O presidente do TSE, ministro Marco Aurélio, declarou acreditar na “evolução da decisão” tomada pelo Plenário do TSE, que restringe a abertura de investigações à iniciativa de um juiz eleitoral, em detrimento da atuação da Polícia Federal, de ofício, ou por provocação do Ministério Público na apuração de crimes eleitorais. A norma faz parte da resolução 23.396/2013, que regulamenta a investigação de delitos na campanha e nas eleições de 2014. Segundo o presidente, a decisão conflita com o Código de Processo Penal e, portanto, não pode prevalecer. A nova regra está sendo contestada pelo Ministério Público.
A seguir, a íntegra da declaração do ministro Marco Aurélio:
“Eu acredito no direito posto. A atuação do TSE, editando resoluções, não é a atuação como legislador, mas como órgão que regulamenta o direito posto pelo Congresso Nacional. No caso concreto, o Código de Processo Penal prevê que o inquérito pode ser instaurado de ofício, pela Polícia Federal, por requerimento de órgão judiciário, ou pelo Ministério Público.
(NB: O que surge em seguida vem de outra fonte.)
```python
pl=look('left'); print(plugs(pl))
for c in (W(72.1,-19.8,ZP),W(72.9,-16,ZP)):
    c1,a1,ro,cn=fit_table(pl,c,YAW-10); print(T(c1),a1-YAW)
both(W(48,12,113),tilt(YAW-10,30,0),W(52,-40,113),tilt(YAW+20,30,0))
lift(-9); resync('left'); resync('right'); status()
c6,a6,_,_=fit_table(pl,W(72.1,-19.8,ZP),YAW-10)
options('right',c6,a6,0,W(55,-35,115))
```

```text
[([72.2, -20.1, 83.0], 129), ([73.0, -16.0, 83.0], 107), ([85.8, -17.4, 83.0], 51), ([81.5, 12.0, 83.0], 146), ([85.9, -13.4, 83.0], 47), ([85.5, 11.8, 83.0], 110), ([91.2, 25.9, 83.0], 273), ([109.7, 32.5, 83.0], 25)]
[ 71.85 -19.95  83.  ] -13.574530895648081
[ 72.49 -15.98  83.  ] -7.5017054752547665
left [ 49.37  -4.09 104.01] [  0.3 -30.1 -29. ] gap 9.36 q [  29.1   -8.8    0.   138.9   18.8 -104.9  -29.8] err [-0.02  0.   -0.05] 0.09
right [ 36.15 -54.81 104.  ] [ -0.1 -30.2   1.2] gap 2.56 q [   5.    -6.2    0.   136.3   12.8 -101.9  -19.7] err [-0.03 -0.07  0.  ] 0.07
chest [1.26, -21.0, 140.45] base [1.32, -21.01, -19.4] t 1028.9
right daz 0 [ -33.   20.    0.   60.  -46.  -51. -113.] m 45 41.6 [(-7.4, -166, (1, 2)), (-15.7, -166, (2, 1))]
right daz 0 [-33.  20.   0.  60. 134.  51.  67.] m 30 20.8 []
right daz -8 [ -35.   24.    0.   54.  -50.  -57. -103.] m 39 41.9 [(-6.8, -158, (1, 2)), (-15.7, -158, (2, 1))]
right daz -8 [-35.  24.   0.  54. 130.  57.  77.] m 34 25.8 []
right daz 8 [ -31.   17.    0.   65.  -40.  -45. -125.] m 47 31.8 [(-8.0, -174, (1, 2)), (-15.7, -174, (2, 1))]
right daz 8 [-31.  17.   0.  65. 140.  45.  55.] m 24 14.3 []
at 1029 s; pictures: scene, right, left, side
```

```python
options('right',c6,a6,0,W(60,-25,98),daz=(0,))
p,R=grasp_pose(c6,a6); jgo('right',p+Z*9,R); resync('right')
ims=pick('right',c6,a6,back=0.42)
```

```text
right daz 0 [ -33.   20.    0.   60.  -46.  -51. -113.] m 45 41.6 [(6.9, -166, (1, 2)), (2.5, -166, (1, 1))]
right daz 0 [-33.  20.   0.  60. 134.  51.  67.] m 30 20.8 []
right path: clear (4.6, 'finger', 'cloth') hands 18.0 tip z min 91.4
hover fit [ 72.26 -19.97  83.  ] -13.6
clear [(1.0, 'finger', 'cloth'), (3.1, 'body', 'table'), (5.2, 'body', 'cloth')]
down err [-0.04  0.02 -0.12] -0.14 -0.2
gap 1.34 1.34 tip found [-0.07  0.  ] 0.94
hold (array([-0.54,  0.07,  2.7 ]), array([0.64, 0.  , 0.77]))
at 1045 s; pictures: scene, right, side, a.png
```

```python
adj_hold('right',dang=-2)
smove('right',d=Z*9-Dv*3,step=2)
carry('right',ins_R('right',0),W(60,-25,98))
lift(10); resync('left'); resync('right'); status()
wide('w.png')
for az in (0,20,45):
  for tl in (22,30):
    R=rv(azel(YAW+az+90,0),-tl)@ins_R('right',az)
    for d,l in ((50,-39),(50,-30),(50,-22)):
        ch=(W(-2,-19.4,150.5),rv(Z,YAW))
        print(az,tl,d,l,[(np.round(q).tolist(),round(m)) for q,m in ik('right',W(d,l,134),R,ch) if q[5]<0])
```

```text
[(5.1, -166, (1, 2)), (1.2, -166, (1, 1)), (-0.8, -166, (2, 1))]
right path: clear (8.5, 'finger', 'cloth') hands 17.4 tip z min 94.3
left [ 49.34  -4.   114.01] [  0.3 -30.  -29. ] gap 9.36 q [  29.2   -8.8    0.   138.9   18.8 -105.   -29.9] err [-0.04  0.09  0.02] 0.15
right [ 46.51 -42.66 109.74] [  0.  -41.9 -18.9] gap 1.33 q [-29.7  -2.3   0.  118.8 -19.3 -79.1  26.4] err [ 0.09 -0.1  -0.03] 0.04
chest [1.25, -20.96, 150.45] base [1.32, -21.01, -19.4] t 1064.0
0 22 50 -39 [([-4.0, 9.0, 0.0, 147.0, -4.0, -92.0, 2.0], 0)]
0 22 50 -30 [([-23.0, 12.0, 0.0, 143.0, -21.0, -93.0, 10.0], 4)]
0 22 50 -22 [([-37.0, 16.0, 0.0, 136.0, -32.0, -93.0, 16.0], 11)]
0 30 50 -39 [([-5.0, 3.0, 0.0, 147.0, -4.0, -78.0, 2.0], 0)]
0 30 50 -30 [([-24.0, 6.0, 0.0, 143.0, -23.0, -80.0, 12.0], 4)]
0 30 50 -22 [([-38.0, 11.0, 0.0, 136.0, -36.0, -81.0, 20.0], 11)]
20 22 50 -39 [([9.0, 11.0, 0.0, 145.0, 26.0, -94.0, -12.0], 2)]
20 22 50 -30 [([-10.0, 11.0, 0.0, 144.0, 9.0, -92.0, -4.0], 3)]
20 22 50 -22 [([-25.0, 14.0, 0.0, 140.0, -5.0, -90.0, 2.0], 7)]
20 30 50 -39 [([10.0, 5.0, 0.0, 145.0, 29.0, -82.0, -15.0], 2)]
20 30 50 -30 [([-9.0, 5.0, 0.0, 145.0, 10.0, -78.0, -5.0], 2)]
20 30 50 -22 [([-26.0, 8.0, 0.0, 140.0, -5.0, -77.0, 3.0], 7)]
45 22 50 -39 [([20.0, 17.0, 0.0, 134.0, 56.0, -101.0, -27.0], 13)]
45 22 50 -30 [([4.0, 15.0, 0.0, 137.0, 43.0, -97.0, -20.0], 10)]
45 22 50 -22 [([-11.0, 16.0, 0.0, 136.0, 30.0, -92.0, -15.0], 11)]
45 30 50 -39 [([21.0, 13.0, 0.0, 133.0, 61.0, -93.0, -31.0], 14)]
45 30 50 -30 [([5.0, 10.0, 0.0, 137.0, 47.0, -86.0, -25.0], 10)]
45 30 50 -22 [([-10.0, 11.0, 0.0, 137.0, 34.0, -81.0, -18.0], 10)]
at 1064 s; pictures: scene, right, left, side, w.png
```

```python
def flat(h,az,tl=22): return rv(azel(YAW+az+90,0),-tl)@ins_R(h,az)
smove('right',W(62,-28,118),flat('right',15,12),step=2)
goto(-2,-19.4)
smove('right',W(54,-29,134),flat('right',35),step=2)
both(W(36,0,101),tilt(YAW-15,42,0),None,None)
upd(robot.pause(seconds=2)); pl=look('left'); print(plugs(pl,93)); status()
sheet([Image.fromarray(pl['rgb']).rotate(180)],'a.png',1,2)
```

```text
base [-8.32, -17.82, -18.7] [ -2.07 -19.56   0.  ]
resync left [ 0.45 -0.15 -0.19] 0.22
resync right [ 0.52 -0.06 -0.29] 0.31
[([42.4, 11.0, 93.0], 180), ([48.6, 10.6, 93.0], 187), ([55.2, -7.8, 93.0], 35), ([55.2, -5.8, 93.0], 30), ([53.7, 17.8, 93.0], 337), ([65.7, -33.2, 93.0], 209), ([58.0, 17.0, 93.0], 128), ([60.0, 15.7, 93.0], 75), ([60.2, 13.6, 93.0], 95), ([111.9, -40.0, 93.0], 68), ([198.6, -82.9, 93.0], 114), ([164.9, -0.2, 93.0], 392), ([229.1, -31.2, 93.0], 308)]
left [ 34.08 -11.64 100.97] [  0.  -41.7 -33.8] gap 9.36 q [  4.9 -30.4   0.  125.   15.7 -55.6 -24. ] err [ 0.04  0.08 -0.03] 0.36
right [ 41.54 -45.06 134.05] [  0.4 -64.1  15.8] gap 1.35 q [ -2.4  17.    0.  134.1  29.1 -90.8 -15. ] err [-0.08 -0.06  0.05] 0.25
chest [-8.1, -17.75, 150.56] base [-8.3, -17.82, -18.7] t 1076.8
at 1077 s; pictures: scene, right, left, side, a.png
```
Acredito na sensibilidade do relator e do colegiado quanto ao acolhimento do pedido de reconsideração, feito pelo Ministério Público, evitando-se um desgaste maior, considerada a possível ação por inconstitucionalidade no Supremo Tribunal Federal”.
Segundo o presidente do TSE, a apreciação do pleito do Ministério Público só poderá ser feita em sessão plenária, a partir do próximo dia 03 de fevereiro, quando será iniciado o ano judiciário no TSE. A referida resolução foi aprovada pelo TSE na sessão administrativa realizada no dia 17 de dezembro de 2013.
Como citar este conteúdo
Presidente do TSE acredita em "evolução da decisão" que restringe atuação do MP e PF em crimes eleitorais. Boletim Jurídico, Uberaba/MG, a. 13, nº 648. Disponível em: https://www.boletimjuridico.com.br/noticias/7582/presidente-tse-acredita-"evolucao-decisao"-restringe-atuacao-mp-pf-crimes-eleitorais. Acesso em 2 jul. 2026.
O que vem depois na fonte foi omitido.